Bangladesh’s outlook changes from stable to negative as per S&P ratings

By Shreya Bhute

S&P Global Ratings has downgraded Bangladesh's long-term rating outlook from stable to negative, citing concerns about the country's external liquidity position and the potential for further deterioration within the next year, given the ongoing pressure on foreign exchange reserves.

The ratings agency has projected an annual economic expansion of 6% to 6.4% for Bangladesh between 2024 and 2026. However, the country's recent gross domestic product (GDP) growth for the financial year ending in June 2023 fell to 6.03%.

Bangladesh is currently facing challenges in paying for imported fuel due to a shortage of dollars, leading to a significant decline in its dollar reserves, which now stand at $29.85 billion as of July 19. This situation has been exacerbated by geopolitical events, such as Russia's invasion of Ukraine.
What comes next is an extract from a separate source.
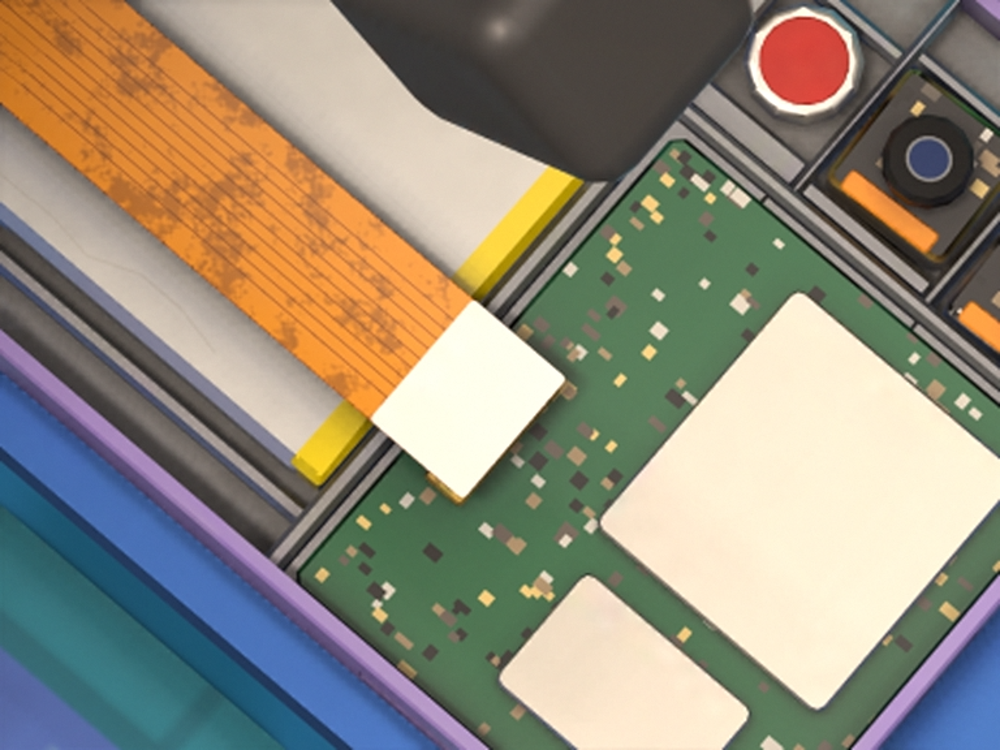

While S&P has maintained its B short-term and BB- long-term sovereign credit ratings on Bangladesh, it has warned that these ratings could be downgraded in the case that external debt or liquidity metrics worsen.
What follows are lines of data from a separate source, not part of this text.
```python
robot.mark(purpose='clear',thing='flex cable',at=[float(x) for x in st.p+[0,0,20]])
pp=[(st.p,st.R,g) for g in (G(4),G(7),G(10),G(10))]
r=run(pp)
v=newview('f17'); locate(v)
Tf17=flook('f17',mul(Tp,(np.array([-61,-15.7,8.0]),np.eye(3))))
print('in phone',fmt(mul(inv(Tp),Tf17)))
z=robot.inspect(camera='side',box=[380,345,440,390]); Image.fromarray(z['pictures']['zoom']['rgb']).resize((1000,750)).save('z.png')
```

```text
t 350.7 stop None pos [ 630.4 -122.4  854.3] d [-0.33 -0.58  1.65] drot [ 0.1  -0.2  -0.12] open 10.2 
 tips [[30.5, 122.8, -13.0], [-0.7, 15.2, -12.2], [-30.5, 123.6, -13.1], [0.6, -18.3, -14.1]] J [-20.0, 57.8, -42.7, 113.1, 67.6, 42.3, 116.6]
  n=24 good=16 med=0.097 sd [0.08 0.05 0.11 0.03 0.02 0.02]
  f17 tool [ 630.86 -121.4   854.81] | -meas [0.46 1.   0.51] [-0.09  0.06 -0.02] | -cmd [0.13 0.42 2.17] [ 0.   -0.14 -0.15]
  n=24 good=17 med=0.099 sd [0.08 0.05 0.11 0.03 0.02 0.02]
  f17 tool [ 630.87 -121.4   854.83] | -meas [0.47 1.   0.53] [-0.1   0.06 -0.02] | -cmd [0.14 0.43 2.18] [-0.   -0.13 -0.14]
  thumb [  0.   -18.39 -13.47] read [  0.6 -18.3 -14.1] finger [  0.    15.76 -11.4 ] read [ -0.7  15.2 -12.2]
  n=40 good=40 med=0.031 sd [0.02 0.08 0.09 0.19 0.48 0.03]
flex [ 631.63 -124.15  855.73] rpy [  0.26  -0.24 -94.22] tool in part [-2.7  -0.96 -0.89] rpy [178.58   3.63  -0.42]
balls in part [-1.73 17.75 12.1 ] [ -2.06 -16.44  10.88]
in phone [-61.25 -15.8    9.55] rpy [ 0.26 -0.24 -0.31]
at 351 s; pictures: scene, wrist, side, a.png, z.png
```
The agency highlighted that a decrease in current account receipts, an increase in overall current account deficit beyond projections, or a failure to significantly boost foreign exchange reserves would put downward pressure on the rating. To stabilize its external settings in the coming year, Bangladesh needs favorable trade and financial flows, according to S&P.

Given the negative ratings outlook, there may be potential implications for foreign investment, further eroding the confidence of international lenders. Khondaker Golam Moazzem, research director at the Centre for Policy Dialogue, emphasized that this could lead to increased uncertainty and costs, affecting the country's ability to repay debts.

Moazzem recommended specific measures to address the weaknesses in foreign exchange reserves, particularly focusing on subsidy management and energy imports. He suggested exploring alternative energy sources such as gas and solar power in place of importing energy for agriculture and other purposes.

Going by the reports, Bangladesh is currently facing economic challenges related to its external liquidity position, and concerted efforts are needed to strengthen its foreign exchange reserves and overall economic stability.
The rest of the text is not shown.